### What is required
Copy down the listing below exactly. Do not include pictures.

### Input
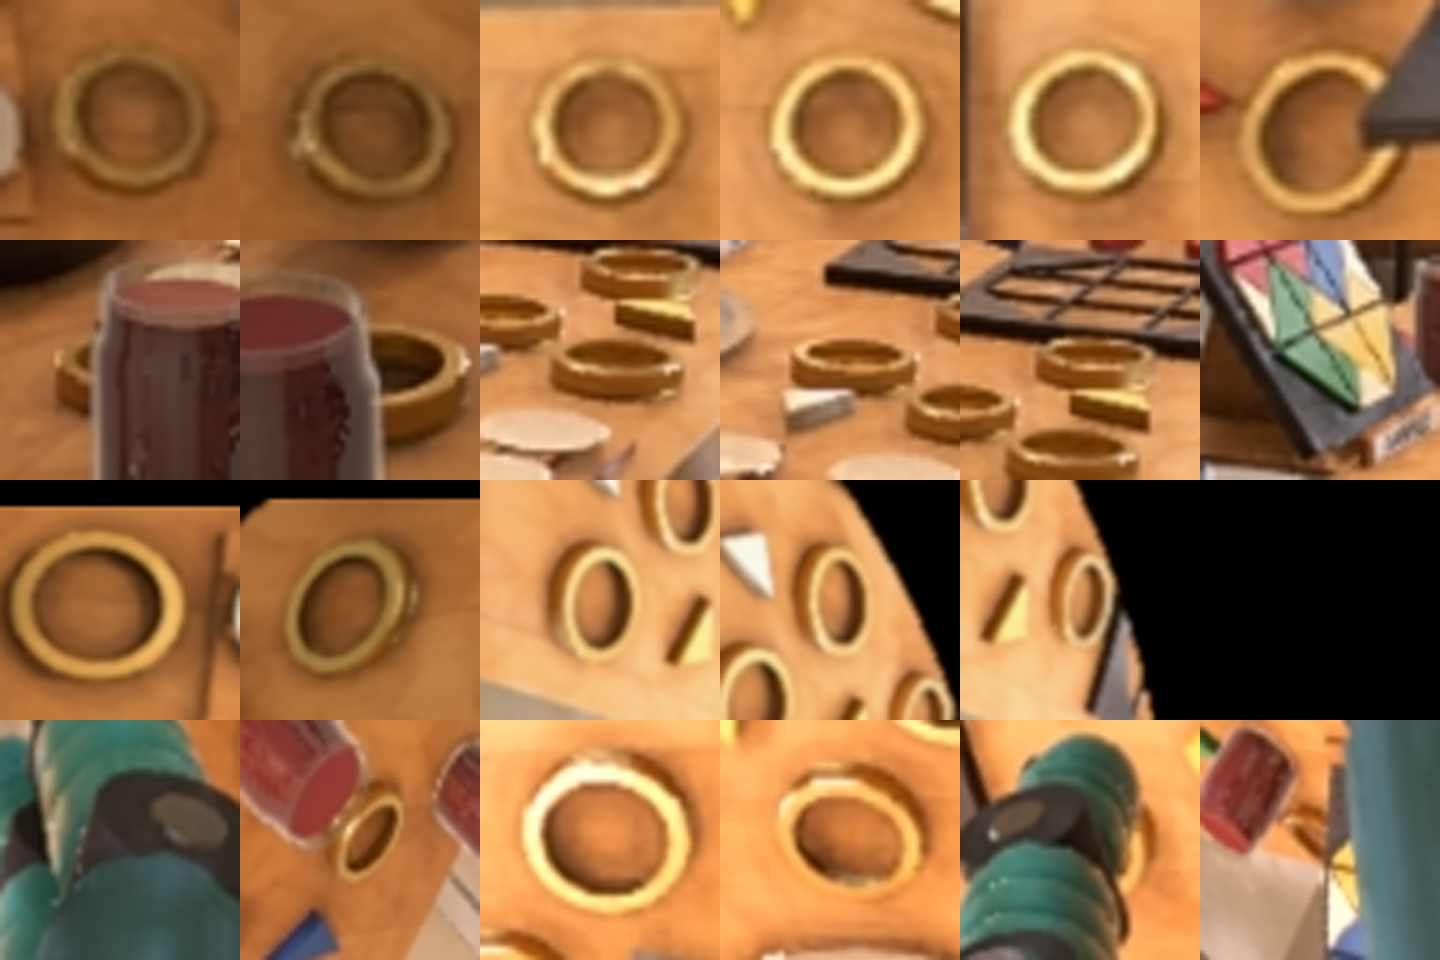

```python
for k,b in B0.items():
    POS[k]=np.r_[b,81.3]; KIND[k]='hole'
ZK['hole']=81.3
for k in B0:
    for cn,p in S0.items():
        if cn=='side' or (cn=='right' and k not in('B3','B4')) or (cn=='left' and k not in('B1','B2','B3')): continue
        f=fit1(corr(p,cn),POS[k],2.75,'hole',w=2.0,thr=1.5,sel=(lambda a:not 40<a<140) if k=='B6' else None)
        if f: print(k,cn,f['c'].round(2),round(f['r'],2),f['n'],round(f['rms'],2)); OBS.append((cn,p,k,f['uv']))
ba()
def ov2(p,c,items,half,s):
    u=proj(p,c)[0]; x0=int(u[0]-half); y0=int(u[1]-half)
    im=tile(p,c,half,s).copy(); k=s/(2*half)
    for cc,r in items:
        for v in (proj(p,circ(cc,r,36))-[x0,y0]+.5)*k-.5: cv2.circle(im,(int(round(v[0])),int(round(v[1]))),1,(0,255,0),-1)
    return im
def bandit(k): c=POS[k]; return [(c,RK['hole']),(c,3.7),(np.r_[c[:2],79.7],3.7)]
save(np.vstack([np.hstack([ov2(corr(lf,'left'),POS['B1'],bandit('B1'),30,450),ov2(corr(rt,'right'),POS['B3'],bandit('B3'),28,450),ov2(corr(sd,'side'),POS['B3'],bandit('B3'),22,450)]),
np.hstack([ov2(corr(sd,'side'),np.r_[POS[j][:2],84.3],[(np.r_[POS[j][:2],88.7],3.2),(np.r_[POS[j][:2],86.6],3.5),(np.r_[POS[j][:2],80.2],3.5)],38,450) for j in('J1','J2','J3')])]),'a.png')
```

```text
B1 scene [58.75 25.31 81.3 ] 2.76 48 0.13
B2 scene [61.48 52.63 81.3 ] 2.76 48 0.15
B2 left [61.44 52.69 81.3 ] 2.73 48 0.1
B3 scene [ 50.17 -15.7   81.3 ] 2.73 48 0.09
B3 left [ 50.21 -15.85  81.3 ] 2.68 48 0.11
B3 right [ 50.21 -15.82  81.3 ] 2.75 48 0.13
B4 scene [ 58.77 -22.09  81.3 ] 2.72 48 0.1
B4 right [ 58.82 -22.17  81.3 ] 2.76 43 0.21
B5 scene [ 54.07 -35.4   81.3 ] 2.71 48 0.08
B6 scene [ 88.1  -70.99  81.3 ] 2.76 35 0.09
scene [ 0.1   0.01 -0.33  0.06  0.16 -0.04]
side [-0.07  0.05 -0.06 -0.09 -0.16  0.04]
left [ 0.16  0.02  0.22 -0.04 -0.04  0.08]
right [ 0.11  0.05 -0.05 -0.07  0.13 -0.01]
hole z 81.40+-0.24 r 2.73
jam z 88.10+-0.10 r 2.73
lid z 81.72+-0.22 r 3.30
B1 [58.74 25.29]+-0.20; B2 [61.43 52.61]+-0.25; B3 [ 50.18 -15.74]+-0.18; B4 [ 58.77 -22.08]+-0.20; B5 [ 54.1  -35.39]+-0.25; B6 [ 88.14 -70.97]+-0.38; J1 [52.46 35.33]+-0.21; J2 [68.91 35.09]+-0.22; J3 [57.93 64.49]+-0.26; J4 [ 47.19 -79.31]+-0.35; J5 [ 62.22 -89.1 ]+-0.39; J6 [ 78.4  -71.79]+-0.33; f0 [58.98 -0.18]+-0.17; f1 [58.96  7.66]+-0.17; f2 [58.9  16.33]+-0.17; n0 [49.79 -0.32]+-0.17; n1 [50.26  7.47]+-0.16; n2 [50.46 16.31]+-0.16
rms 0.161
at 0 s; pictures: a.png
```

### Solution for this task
```python
for k,b in B0.items():
    POS[k]=np.r_[b,81.3]; KIND[k]='hole'
ZK['hole']=81.3
for k in B0:
    for cn,p in S0.items():
        if cn=='side' or (cn=='right' and k not in('B3','B4')) or (cn=='left' and k not in('B1','B2','B3')): continue
        f=fit1(corr(p,cn),POS[k],2.75,'hole',w=2.0,thr=1.5,sel=(lambda a:not 40<a<140) if k=='B6' else None)
        if f: print(k,cn,f['c'].round(2),round(f['r'],2),f['n'],round(f['rms'],2)); OBS.append((cn,p,k,f['uv']))
ba()
def ov2(p,c,items,half,s):
    u=proj(p,c)[0]; x0=int(u[0]-half); y0=int(u[1]-half)
    im=tile(p,c,half,s).copy(); k=s/(2*half)
    for cc,r in items:
        for v in (proj(p,circ(cc,r,36))-[x0,y0]+.5)*k-.5: cv2.circle(im,(int(round(v[0])),int(round(v[1]))),1,(0,255,0),-1)
    return im
def bandit(k): c=POS[k]; return [(c,RK['hole']),(c,3.7),(np.r_[c[:2],79.7],3.7)]
save(np.vstack([np.hstack([ov2(corr(lf,'left'),POS['B1'],bandit('B1'),30,450),ov2(corr(rt,'right'),POS['B3'],bandit('B3'),28,450),ov2(corr(sd,'side'),POS['B3'],bandit('B3'),22,450)]),
np.hstack([ov2(corr(sd,'side'),np.r_[POS[j][:2],84.3],[(np.r_[POS[j][:2],88.7],3.2),(np.r_[POS[j][:2],86.6],3.5),(np.r_[POS[j][:2],80.2],3.5)],38,450) for j in('J1','J2','J3')])]),'a.png')
```

```text
B1 scene [58.75 25.31 81.3 ] 2.76 48 0.13
B2 scene [61.48 52.63 81.3 ] 2.76 48 0.15
B2 left [61.44 52.69 81.3 ] 2.73 48 0.1
B3 scene [ 50.17 -15.7   81.3 ] 2.73 48 0.09
B3 left [ 50.21 -15.85  81.3 ] 2.68 48 0.11
B3 right [ 50.21 -15.82  81.3 ] 2.75 48 0.13
B4 scene [ 58.77 -22.09  81.3 ] 2.72 48 0.1
B4 right [ 58.82 -22.17  81.3 ] 2.76 43 0.21
B5 scene [ 54.07 -35.4   81.3 ] 2.71 48 0.08
B6 scene [ 88.1  -70.99  81.3 ] 2.76 35 0.09
scene [ 0.1   0.01 -0.33  0.06  0.16 -0.04]
side [-0.07  0.05 -0.06 -0.09 -0.16  0.04]
left [ 0.16  0.02  0.22 -0.04 -0.04  0.08]
right [ 0.11  0.05 -0.05 -0.07  0.13 -0.01]
hole z 81.40+-0.24 r 2.73
jam z 88.10+-0.10 r 2.73
lid z 81.72+-0.22 r 3.30
B1 [58.74 25.29]+-0.20; B2 [61.43 52.61]+-0.25; B3 [ 50.18 -15.74]+-0.18; B4 [ 58.77 -22.08]+-0.20; B5 [ 54.1  -35.39]+-0.25; B6 [ 88.14 -70.97]+-0.38; J1 [52.46 35.33]+-0.21; J2 [68.91 35.09]+-0.22; J3 [57.93 64.49]+-0.26; J4 [ 47.19 -79.31]+-0.35; J5 [ 62.22 -89.1 ]+-0.39; J6 [ 78.4  -71.79]+-0.33; f0 [58.98 -0.18]+-0.17; f1 [58.96  7.66]+-0.17; f2 [58.9  16.33]+-0.17; n0 [49.79 -0.32]+-0.17; n1 [50.26  7.47]+-0.16; n2 [50.46 16.31]+-0.16
rms 0.161
at 0 s; pictures: a.png
```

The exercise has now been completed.